Coffee shops love to say they want to “educate customers.” It sounds noble, but it is one of the fastest ways to lose people. Customers are not looking for a classroom when they walk into your café. They are looking for connection, comfort, and discovery. If your marketing centers on education, you risk putting yourself in the role of teacher and your customer in the role of student. That creates distance, not loyalty.
This is where many cafés misunderstand the story they are telling. Donald Miller’s StoryBrand framework points out that in every story there is a hero and a guide. The hero is the one with the problem. The guide is the one who helps them succeed.

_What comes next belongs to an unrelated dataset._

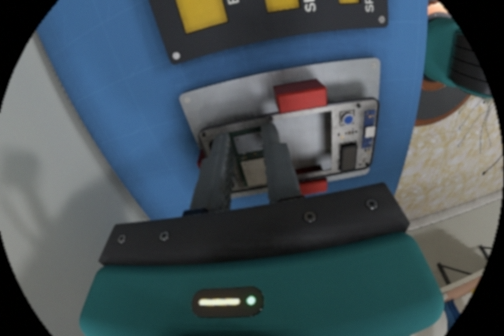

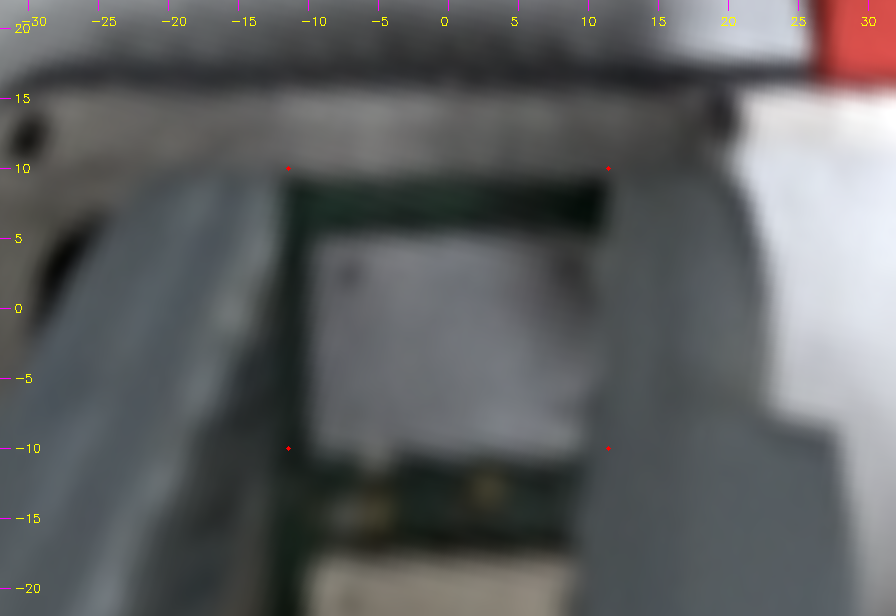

When you say you are here to “educate,” you cast yourself as the hero, the one with all the knowledge. Your customer is pushed into the background. But customers are not searching for another hero. They are looking for a guide.

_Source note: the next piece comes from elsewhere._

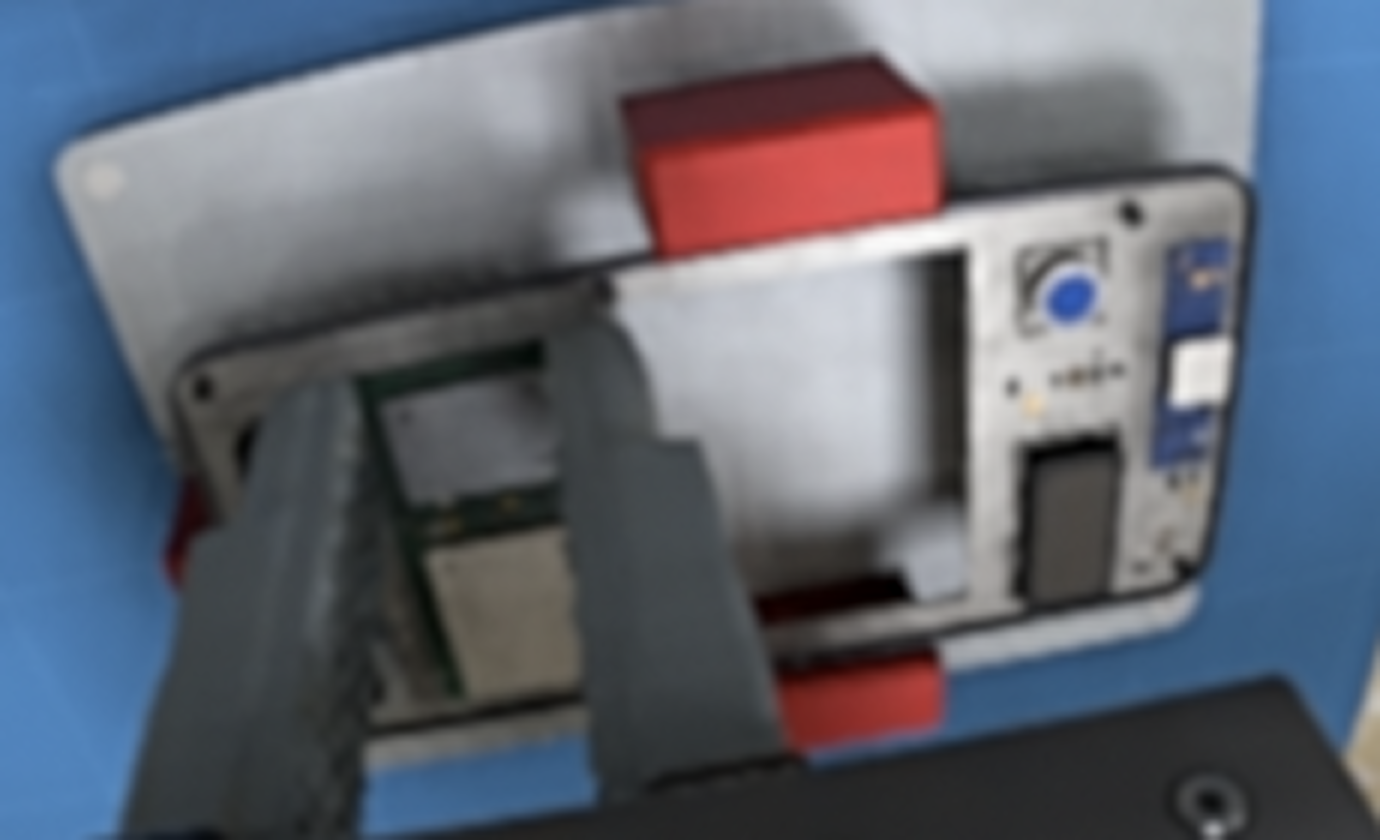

Why “education” drives customers away
Think about your own life. How often do you want to be taught by a stranger? When you step into a café, you want to feel seen, not schooled. You want a coffee that fits your mood, a space where you belong, a moment of clarity in your day. That makes you the hero of your story. If the café insists on being the teacher, the story becomes one-sided.
The best coffee marketing strategies rest on empathy and authority. Empathy says, “We get you. We know what your mornings feel like.” Authority says, “We can help you find a coffee that matches that need.” Together, they invite the customer to be the hero, while the café takes the role of the trusted guide.

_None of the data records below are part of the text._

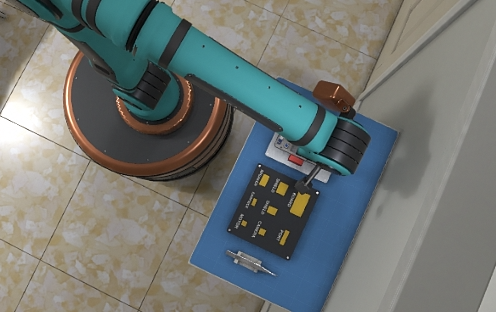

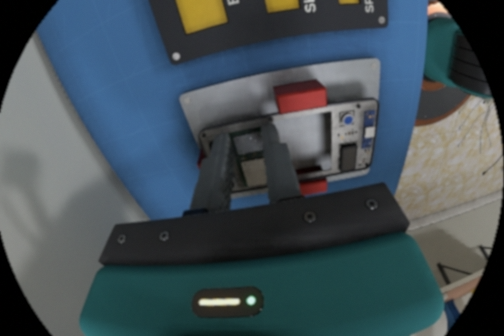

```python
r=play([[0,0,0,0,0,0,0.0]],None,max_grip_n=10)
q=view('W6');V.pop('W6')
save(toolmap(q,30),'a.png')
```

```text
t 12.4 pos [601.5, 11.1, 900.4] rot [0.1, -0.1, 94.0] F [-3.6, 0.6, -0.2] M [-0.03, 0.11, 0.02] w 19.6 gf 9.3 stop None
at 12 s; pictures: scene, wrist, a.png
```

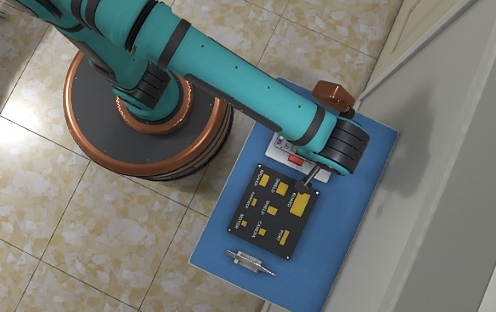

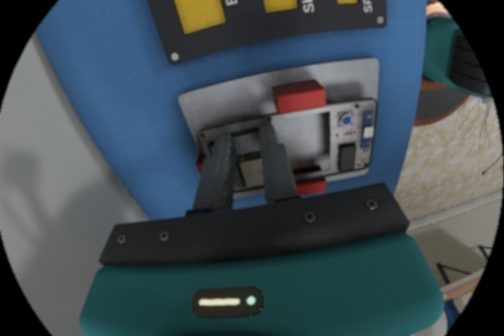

How to replace “education” with guidance
There are simple shifts any café can make.
Instagram bios
Typical: “Award-winning roaster educating customers since 2011.”
Better: “Helping coffee lovers discover better coffee every day.”
The first is about you. The second is about them.
Menu descriptions
Typical: “Our baristas will educate you on single origins.”
Better: “Taste coffees that highlight unique regions and flavors, without the jargon.”
One assumes the customer needs lessons. The other invites them into discovery.
Websites
Typical: “Our mission is to educate the public about coffee.”
Better: “Find coffee you love, with no guesswork.”
The second headline puts the customer’s need first.
A quick exercise for café owners
Print out your Instagram bio, your menu, and your homepage. Circle every time you see the word “educate” or any phrase that makes you the teacher. Then rewrite those lines with your customer as the focus. If your language positions you as the hero, it is time to flip the story.
What to remember
“Education” sounds positive, but it sets the wrong frame. It places the café above the customer instead of beside them. Your customer does not need a lecture. They need a guide who helps them discover new tastes, new rituals, and new moments of joy.
The cafés that grow are the ones that stop teaching and start guiding.
Call to action
Look at your website, your menu, and your social media today. Where are you trying to educate? Rewrite those lines. Let your customer be the hero. Your job is to be the guide.